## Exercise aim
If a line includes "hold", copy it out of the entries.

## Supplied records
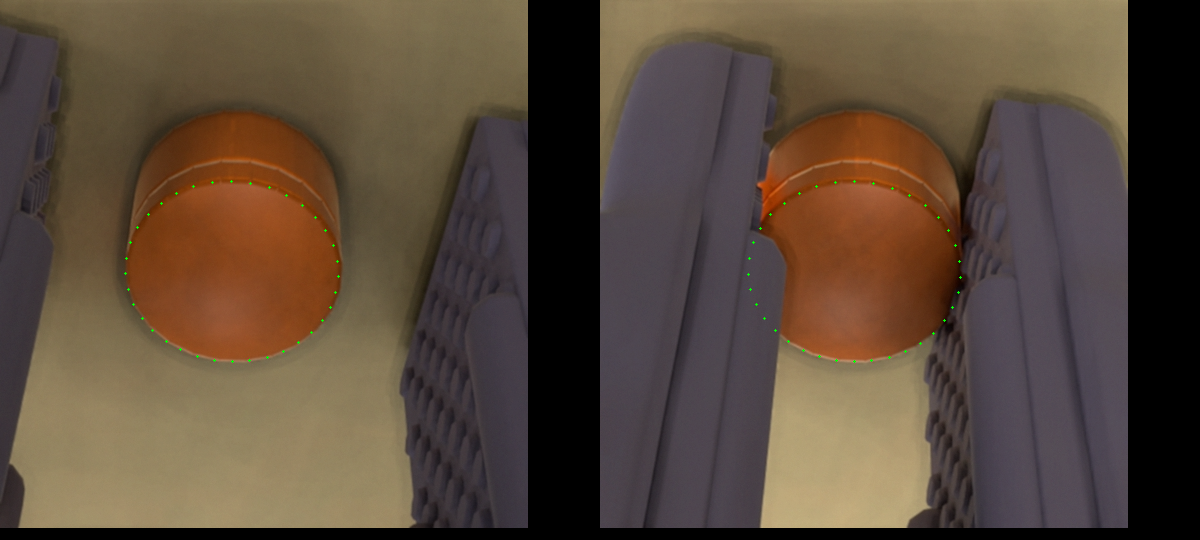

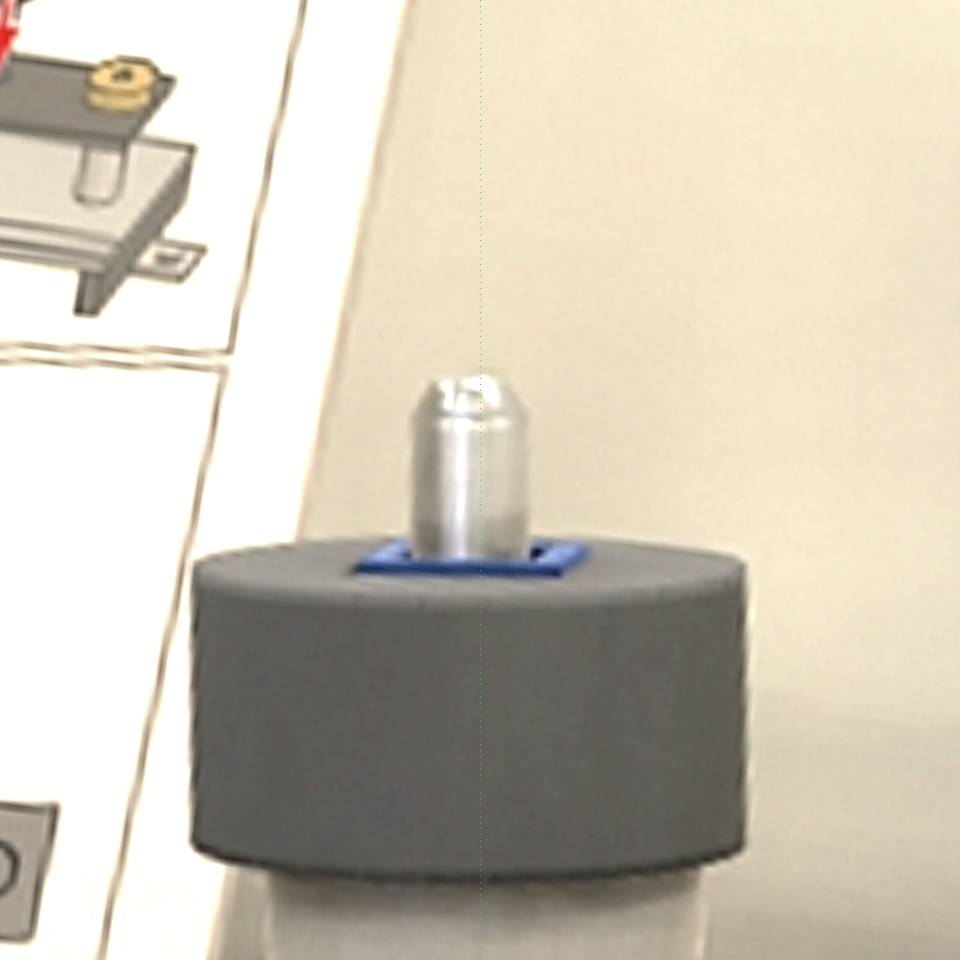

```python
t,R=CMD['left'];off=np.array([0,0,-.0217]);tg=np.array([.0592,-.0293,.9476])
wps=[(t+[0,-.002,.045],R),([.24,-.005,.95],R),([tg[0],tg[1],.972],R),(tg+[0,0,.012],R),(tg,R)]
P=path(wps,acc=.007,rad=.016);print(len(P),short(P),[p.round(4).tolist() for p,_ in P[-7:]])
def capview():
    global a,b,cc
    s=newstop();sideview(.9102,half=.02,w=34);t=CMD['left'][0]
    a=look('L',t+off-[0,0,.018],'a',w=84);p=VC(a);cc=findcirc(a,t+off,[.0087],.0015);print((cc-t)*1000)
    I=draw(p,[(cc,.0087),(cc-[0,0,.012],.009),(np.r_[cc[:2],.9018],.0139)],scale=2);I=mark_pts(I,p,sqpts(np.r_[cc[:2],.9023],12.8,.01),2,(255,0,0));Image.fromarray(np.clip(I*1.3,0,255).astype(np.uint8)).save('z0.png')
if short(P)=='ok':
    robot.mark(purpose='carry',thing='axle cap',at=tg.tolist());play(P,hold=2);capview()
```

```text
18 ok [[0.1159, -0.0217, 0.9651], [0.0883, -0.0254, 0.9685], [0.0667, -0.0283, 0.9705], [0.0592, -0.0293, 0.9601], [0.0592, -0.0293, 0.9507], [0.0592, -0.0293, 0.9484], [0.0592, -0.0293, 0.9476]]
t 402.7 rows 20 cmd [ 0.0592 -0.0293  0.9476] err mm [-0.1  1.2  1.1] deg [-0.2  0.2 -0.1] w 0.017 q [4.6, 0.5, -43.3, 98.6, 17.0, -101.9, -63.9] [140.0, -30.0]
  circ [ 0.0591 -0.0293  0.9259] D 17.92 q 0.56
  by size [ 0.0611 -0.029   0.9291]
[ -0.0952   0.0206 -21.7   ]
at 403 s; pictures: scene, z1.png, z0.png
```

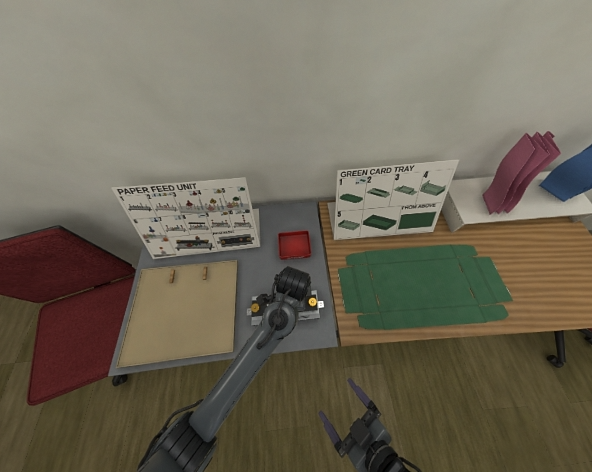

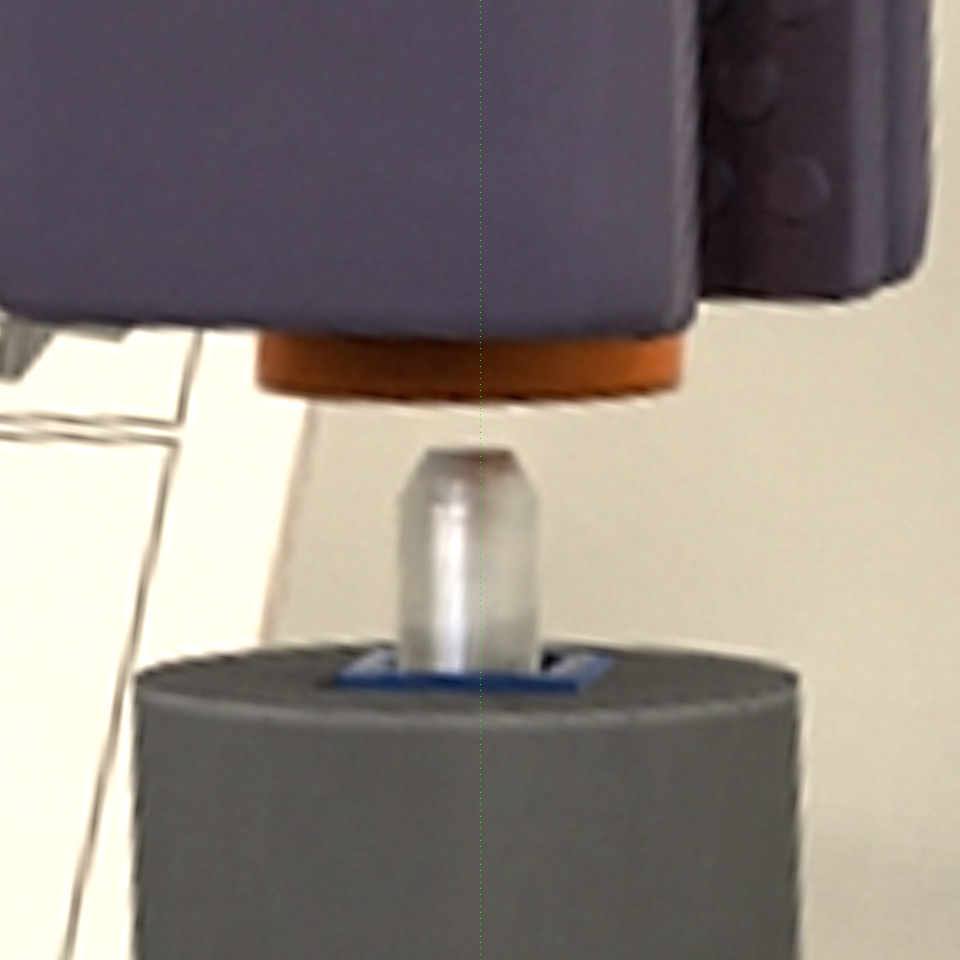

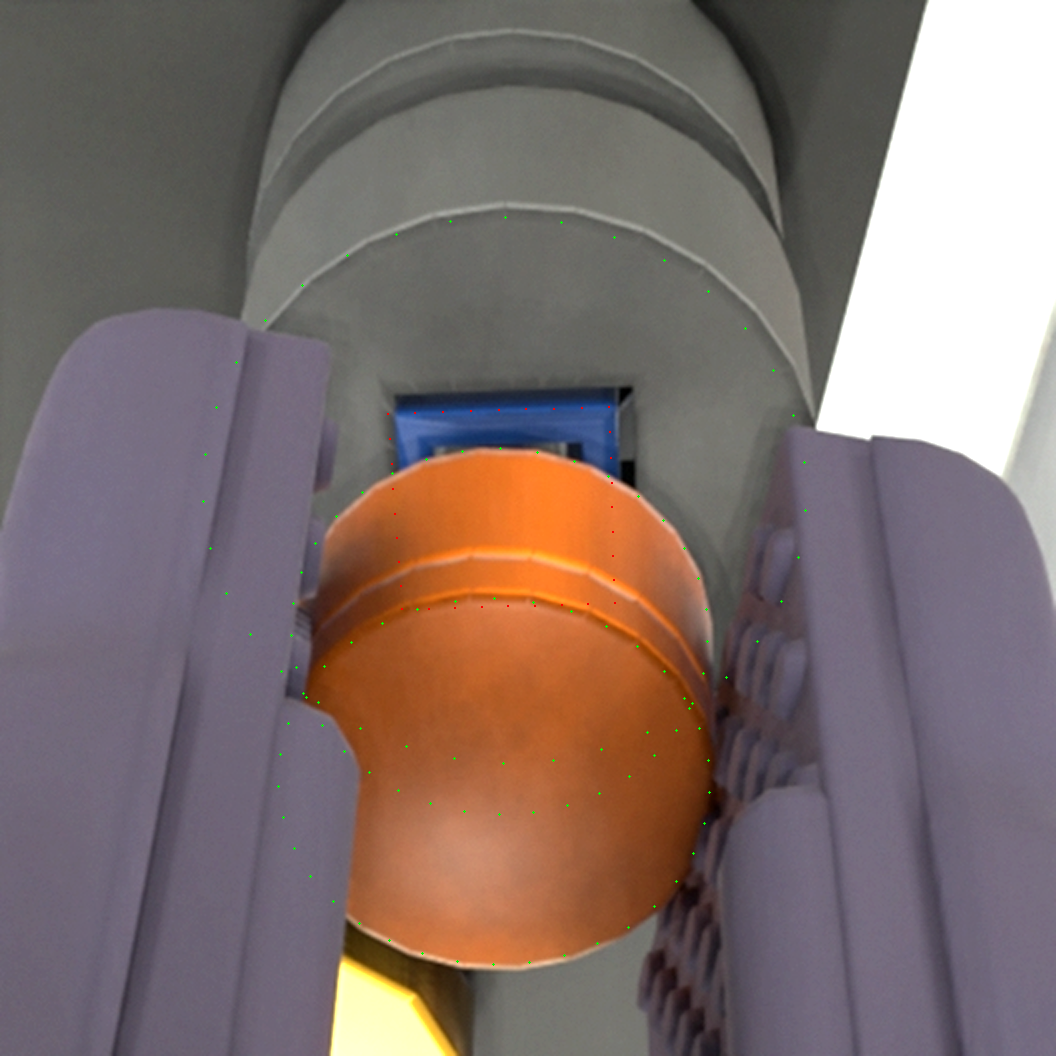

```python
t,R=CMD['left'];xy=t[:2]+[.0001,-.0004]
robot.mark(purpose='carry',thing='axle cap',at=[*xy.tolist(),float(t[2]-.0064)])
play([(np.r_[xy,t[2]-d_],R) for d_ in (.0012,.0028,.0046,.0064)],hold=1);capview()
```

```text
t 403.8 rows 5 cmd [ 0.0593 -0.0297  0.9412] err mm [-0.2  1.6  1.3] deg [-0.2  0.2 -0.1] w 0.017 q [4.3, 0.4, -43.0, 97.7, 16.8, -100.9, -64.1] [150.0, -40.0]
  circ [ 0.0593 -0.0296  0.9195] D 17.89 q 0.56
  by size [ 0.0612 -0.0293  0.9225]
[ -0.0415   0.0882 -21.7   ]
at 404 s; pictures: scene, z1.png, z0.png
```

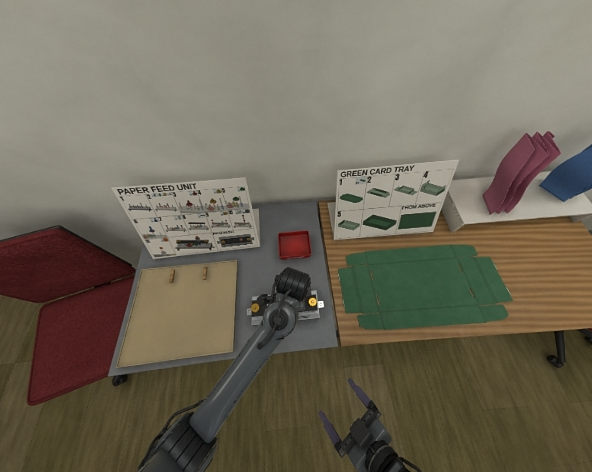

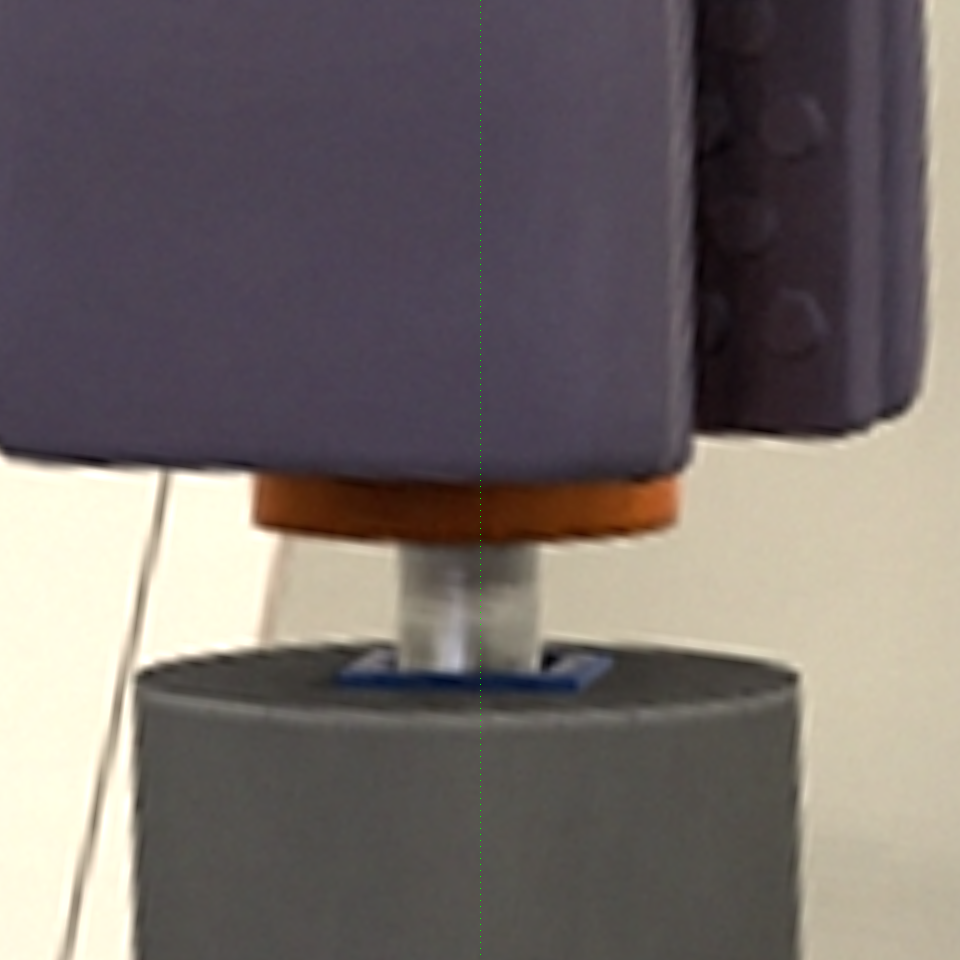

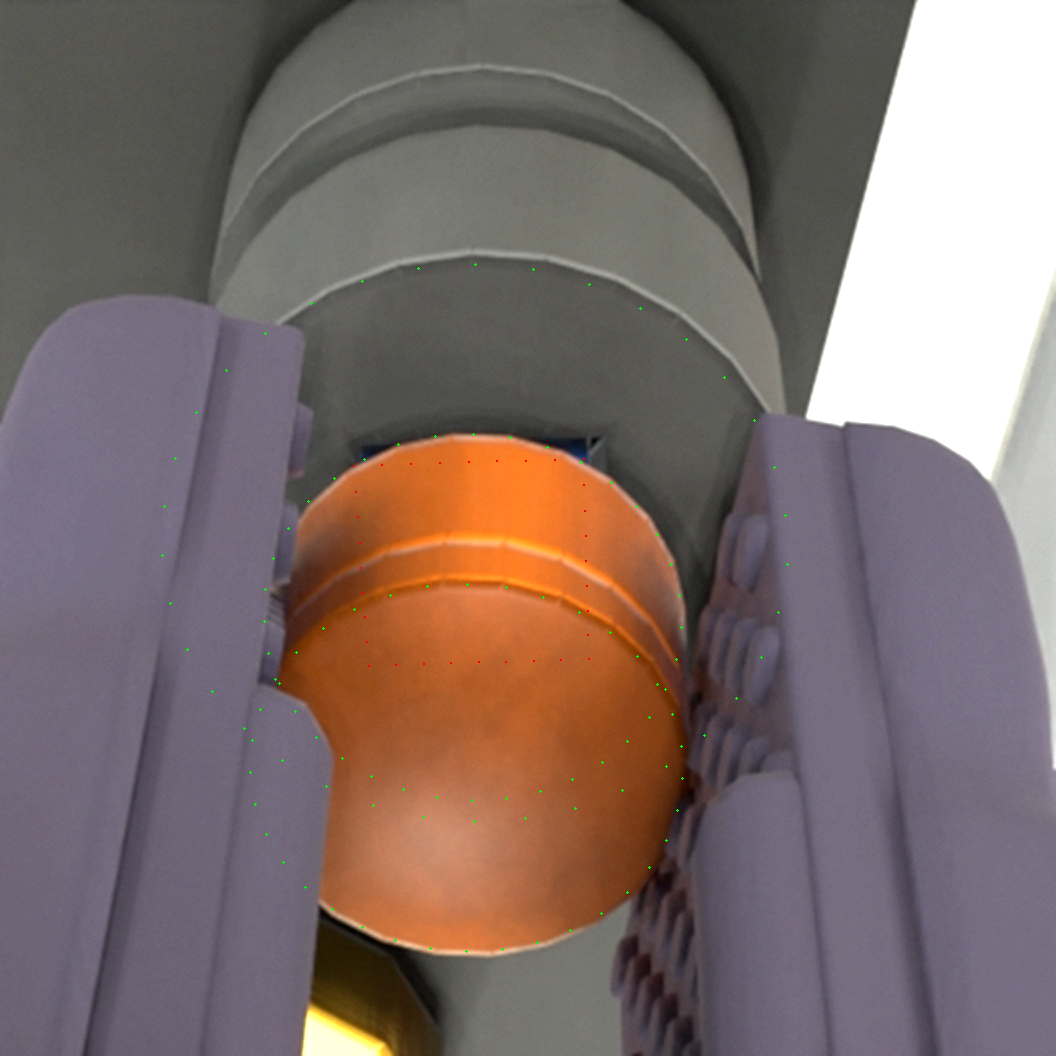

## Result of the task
    robot.mark(purpose='carry',thing='axle cap',at=tg.tolist());play(P,hold=2);capview()
play([(np.r_[xy,t[2]-d_],R) for d_ in (.0012,.0028,.0046,.0064)],hold=1);capview()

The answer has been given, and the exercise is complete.